Да, признаюсь, что тогда не понимал его, да и сейчас не понимаю. Легко сказать, что его живые глаза задором и плутовством хотели обмануть смерть; что Томаж переселил себя на истрийскую почву и, как виноградная лоза, тянул из земли жизненные соки; очень легко сказать, что разговорчивостью он прикрывал все тайные сомнения и образы, терзавшие его изнутри, словно горгульи[22]. Как же так получилось, что он ни разу не проболтался, ни разу не заколебался, но всегда был уравновешен и оставался на плаву? Может быть, он действительно был таким феноменальным актером, какого мне больше не встретить. Актер, который в состязании со смертью никогда не спотыкался, не снимал маски, но настолько отождествлял себя с новой ролью, что в общем-то бессмысленно говорить о маске. Даже ночью? Не знаю, тогда мне не приходило в голову навестить его ночью, но, вероятно, я снова увидел бы два насмешливых глаза, поджидавших меня. Правда, ведь для него не существовало никаких возражений, какое там возражение, даже никакого замечания он не принимал.
Когда началась подготовка к эвакуации лагеря, меня беспокоило, как мы загрузим всех Томажей на грузовики, потом в товарные вагоны, и на террасах стихнет лай и не станет дыма; заботило, как затем мы всех этих Томажей опять выгрузим перед минаретами нового порядка.
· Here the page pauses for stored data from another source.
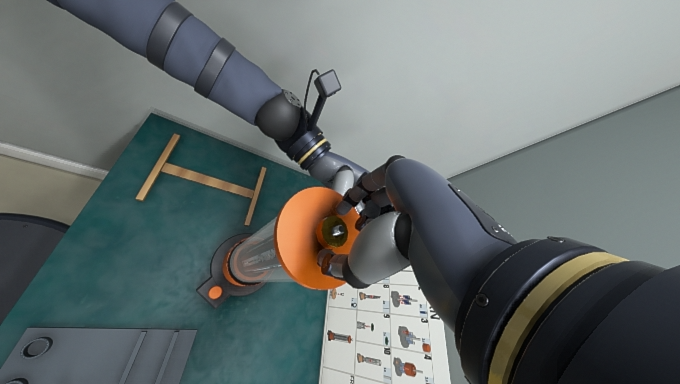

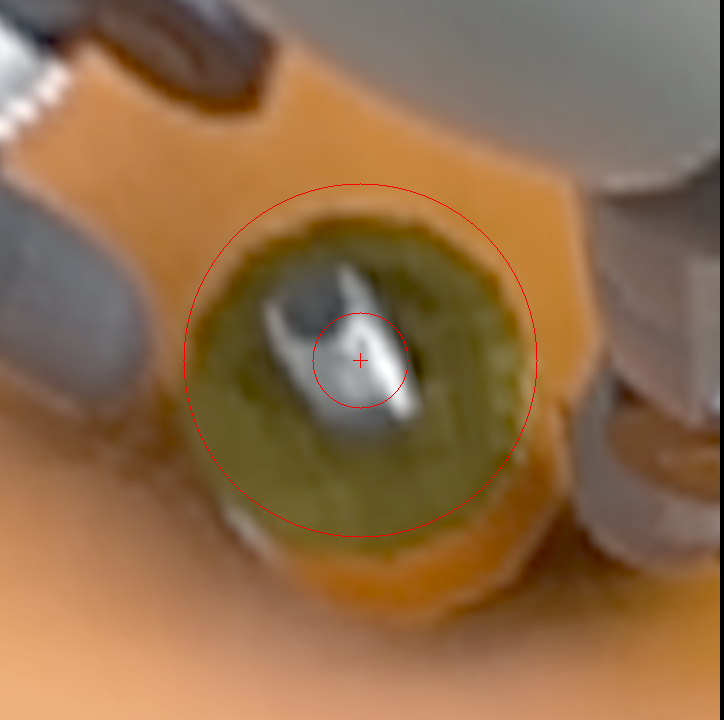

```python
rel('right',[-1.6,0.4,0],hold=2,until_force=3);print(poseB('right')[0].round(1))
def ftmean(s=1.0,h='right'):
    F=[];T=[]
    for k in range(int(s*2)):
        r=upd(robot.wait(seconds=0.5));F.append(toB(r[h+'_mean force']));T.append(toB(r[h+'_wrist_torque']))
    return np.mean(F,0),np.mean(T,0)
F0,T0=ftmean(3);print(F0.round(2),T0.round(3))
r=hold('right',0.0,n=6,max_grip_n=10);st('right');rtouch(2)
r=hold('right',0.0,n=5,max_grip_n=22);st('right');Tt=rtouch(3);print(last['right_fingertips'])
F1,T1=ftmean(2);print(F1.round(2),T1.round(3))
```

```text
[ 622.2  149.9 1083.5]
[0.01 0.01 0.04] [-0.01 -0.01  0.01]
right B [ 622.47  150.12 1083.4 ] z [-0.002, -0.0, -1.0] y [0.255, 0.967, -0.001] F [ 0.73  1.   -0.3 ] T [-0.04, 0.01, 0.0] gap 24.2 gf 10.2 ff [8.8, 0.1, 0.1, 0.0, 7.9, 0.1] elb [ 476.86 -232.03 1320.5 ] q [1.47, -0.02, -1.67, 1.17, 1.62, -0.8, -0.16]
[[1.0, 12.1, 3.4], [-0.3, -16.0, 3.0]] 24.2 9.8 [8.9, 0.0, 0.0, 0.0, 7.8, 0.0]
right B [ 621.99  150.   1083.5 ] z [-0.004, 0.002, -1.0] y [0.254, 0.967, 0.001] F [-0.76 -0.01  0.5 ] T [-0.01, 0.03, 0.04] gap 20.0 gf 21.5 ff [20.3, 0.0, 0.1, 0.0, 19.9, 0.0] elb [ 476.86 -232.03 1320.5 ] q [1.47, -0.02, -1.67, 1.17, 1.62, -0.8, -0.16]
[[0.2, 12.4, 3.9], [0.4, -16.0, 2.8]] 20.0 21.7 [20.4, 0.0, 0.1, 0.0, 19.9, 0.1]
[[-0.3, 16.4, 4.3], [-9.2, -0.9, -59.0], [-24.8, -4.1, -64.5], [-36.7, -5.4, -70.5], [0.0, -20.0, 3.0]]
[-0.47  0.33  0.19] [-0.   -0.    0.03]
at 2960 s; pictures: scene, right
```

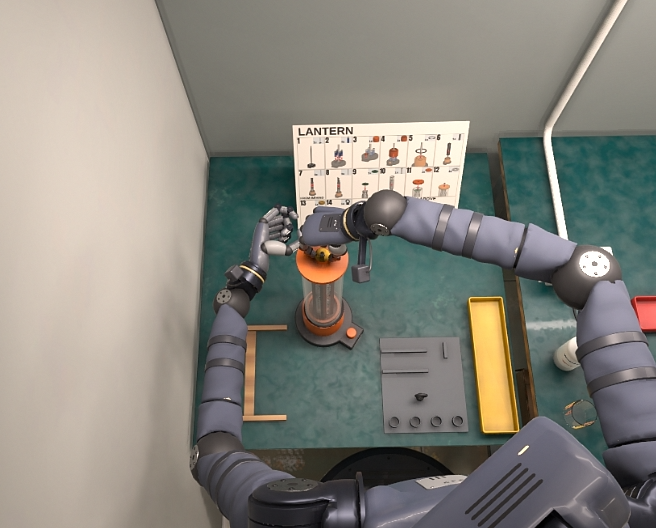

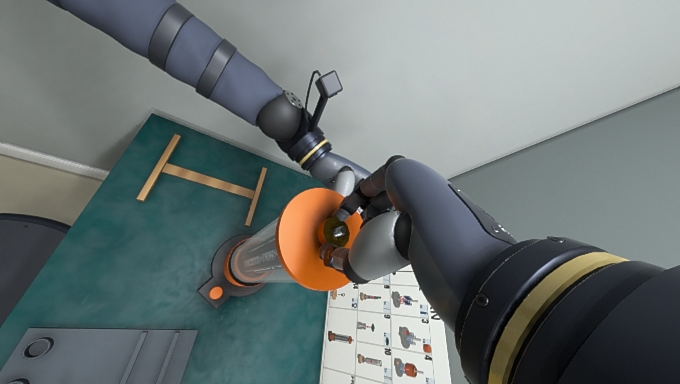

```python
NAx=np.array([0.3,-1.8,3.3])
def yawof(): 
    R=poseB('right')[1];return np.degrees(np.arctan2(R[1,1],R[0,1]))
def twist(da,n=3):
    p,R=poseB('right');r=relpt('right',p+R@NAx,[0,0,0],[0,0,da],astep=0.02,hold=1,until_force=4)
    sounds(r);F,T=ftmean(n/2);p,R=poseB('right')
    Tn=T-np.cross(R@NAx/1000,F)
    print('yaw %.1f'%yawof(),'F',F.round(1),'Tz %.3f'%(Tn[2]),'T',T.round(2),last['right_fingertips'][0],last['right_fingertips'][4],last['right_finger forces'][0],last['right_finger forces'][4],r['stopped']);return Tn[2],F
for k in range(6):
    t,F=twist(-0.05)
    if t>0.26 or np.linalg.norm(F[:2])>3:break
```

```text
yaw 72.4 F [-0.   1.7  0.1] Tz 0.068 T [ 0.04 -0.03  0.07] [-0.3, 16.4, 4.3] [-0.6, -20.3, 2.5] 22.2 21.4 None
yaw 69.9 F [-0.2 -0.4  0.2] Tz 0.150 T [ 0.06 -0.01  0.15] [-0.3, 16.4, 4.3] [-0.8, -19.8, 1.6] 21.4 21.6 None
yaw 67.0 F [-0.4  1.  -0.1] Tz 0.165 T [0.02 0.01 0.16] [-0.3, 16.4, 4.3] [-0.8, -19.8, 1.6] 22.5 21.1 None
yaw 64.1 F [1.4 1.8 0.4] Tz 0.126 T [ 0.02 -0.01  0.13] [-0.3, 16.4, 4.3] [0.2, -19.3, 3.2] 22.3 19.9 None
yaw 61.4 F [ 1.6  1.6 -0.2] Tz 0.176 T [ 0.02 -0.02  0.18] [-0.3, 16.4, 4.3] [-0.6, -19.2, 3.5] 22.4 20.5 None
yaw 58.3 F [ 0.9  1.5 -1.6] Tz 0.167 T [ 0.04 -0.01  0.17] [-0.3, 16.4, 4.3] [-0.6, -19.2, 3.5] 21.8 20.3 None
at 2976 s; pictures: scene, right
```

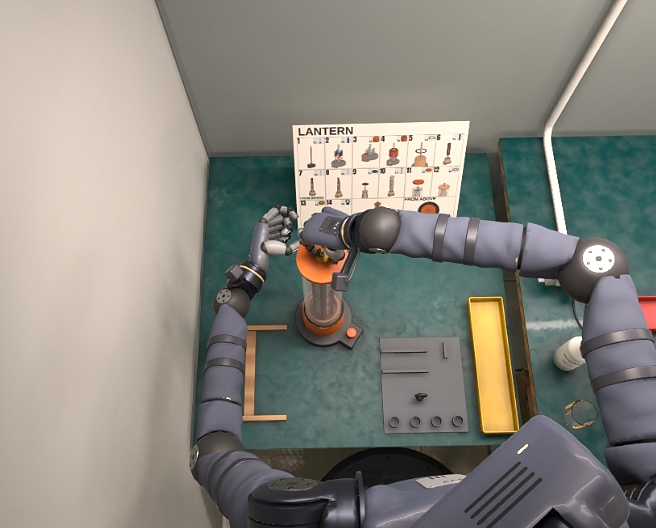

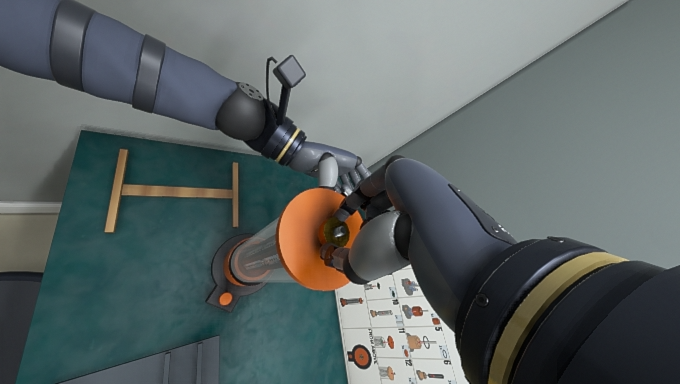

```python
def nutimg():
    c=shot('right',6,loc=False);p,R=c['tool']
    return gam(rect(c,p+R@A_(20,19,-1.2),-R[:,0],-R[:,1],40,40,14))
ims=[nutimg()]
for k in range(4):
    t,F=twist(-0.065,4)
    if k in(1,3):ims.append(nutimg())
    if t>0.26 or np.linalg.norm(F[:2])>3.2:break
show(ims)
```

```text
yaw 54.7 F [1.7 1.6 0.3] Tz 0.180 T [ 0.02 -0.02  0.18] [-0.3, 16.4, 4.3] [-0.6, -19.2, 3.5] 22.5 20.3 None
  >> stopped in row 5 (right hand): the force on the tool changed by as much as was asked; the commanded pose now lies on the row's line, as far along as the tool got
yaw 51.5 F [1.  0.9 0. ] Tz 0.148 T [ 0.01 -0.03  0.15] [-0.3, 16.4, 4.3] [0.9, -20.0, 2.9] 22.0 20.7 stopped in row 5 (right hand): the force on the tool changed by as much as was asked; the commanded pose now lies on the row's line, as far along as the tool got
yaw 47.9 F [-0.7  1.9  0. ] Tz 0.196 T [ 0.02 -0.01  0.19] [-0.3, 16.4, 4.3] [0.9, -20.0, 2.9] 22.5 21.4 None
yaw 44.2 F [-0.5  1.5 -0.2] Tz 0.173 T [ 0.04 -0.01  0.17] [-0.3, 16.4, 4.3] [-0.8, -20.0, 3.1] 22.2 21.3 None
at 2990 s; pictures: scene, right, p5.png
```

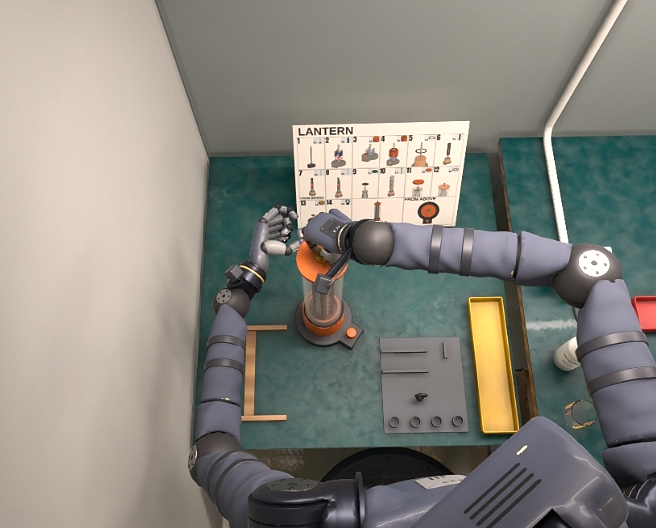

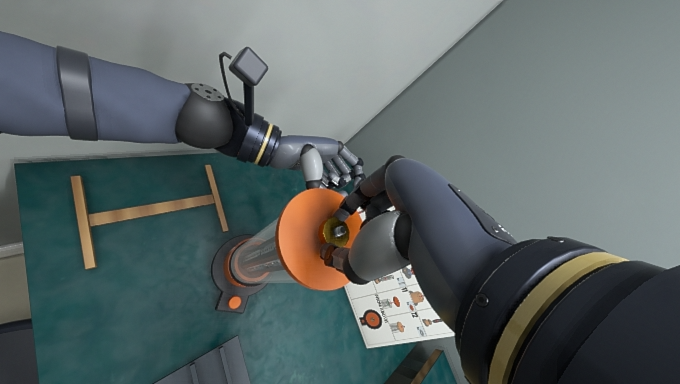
Я переживал за него, с таким грузным телом не побежишь навстречу свободе. Поэтому я молчал, он же болтал еще больше, чем обычно. Он сказал, что в Дахау по крайней мере мы будем ближе к дому. И я сердился и не знал, что сказать, как и раньше, когда ходили слухи, что вогезские партизаны нападут на лагерь и освободят нас, а еще говорили, что нас спасут парашютисты. Но поквитаться с Томажем я не мог; и я сдержался и промолчал. Я видел, что он весь среди истрийских виноградных лоз, далеко от нас. Но это неправильно, думал я, нельзя быть одновременно и здесь и там, в мире живых, Томаж, это неправильно. Смерть этого не допускает. Неправильно, Томаж, что ты сейчас на сечовельских солончаках, что ты в крестьянском доме открываешь ящики массивного шкафа и вдыхаешь здоровый запах грубого льняного полотна шершавых простынь. Неправильно. И я сдерживаюсь, чтобы не пойти за ним, чтобы не слышать ни ослика, только что срыгнувшего за домом, ни телки, трущейся шеей о кормушку. А у него в погребе лилось красное вино. Бочонки красного вина. Бочки, потоки вина, в которых мы с ним скоро будем купаться и плавать. Но нельзя так, Томаж, ведь прямо сейчас мимо твоей койки проносят носилки, смерть — ревнивая мегера, Томаж.
Мое молчание заставило этого невероятного человека на мгновение стать серьезным, но лишь потому, что он испугался, не обидел ли меня чем-нибудь. Когда же я отговорился, сказав, что обдумываю, что сделать, чтобы избежать крематория, он опять оживился. Потирал руки, как добродушный землевладелец, который, несмотря на болезнь, заключил хорошую сделку с соседом. «По крайней мере, в Дахау мы будем ближе к дому, парень!» — сказал он снова. Он хотел, чтобы я написал ему свой адрес, но запротестовал, когда я вырвал листок бумаги из моей записной книжки. Нет, он хотел, чтобы я написал его на доске у него над головой, чтобы он был у него все время перед глазами. И когда я вырисовывал длинные тонкие черточки, как будто бы рисовал Моло Сан Карло и обе колокольни греческой церкви, он бормотал мне на ухо, что привезет мне вина. Так что под конец я и впрямь слышал пронзительный скрип телеги по тихой улице и подпрыгивающие колеса двух тележек молочниц из Смарии и Коштабона, которые только что сошли на пристань с коперского парохода. Но от этого я только сильнее ощущал, что сижу на деревянной койке Томажа, касаясь его плеча. Ощущал, что Томаж больше радуется этой близости, чем адресу на доске, может быть, ему казалось, будто к нему прикасается сын, поскольку во мне тогда зародилась мысль, что я словно дотронулся до отца, которого никогда не забуду. А впрочем, не знаю. Трудно рассказывать об этих, прежде не испытанных мной ощущениях, трудно объяснить это чувство отцовского товарищества. Не знаю, не знаю. Только знаю, что потом появились в его глазах искорки удовлетворения, какое-то время он выглядел спокойным и умиротворенным, но вскоре он снова подмигнул мне правым глазом и кивком головы указал на доску над собой. «Наизусть его выучу», — сказал он про адрес.